Still, understanding Python metaclasses is worthwhile, because it leads to a better understanding of the internals of Python classes in general. You never know: you may one day find yourself in one of those situations where you just know that a custom metaclass is what you want.

Old-Style vs. New-Style Classes

In the Python realm, a class can be one of two varieties. No official terminology has been decided on, so they are informally referred to as old-style and new-style classes.

Old-Style Classes

With old-style classes, class and type are not quite the same thing. An instance of an old-style class is always implemented from a single built-in type called instance. If obj is an instance of an old-style class, obj.__class__ designates the class, but type(obj) is always instance. The following example is taken from Python 2.7:

>>> class Foo:
...     pass
...
>>> x = Foo()
>>> x.__class__
<class __main__.Foo at 0x000000000535CC48>
>>> type(x)
<type 'instance'>

New-Style Classes

New-style classes unify the concepts of class and type. If obj is an instance of a new-style class, type(obj) is the same as obj.__class__:

>>> class Foo:
...     pass
>>> obj = Foo()
>>> obj.__class__
<class '__main__.Foo'>
>>> type(obj)
<class '__main__.Foo'>
>>> obj.__class__ is type(obj)
True
>>> n = 5
>>> d = { 'x' : 1, 'y' : 2 }

>>> class Foo:
...     pass
...
>>> x = Foo()

>>> for obj in (n, d, x):
...     print(type(obj) is obj.__class__)
...
True
True
True

Type and Class

In Python 3, all classes are new-style classes. Thus, in Python 3 it is reasonable to refer to an object’s type and its class interchangeably.

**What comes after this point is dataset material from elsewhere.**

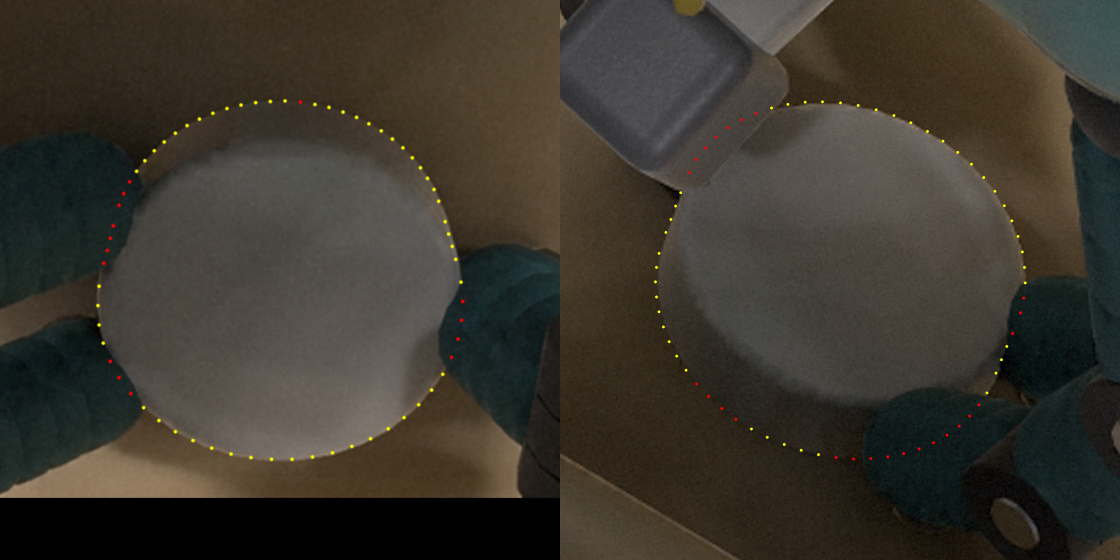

Remember that, in Python, everything is an object. Classes are objects as well. As a result, a class must have a type. What is the type of a class?

Consider the following:

>>> class Foo:
...     pass
...
>>> x = Foo()

>>> type(x)
<class '__main__.Foo'>

>>> type(Foo)
<class 'type'>

The type of x is class Foo, as you would expect. But the type of Foo, the class itself, is type. In general, the type of any new-style class is type.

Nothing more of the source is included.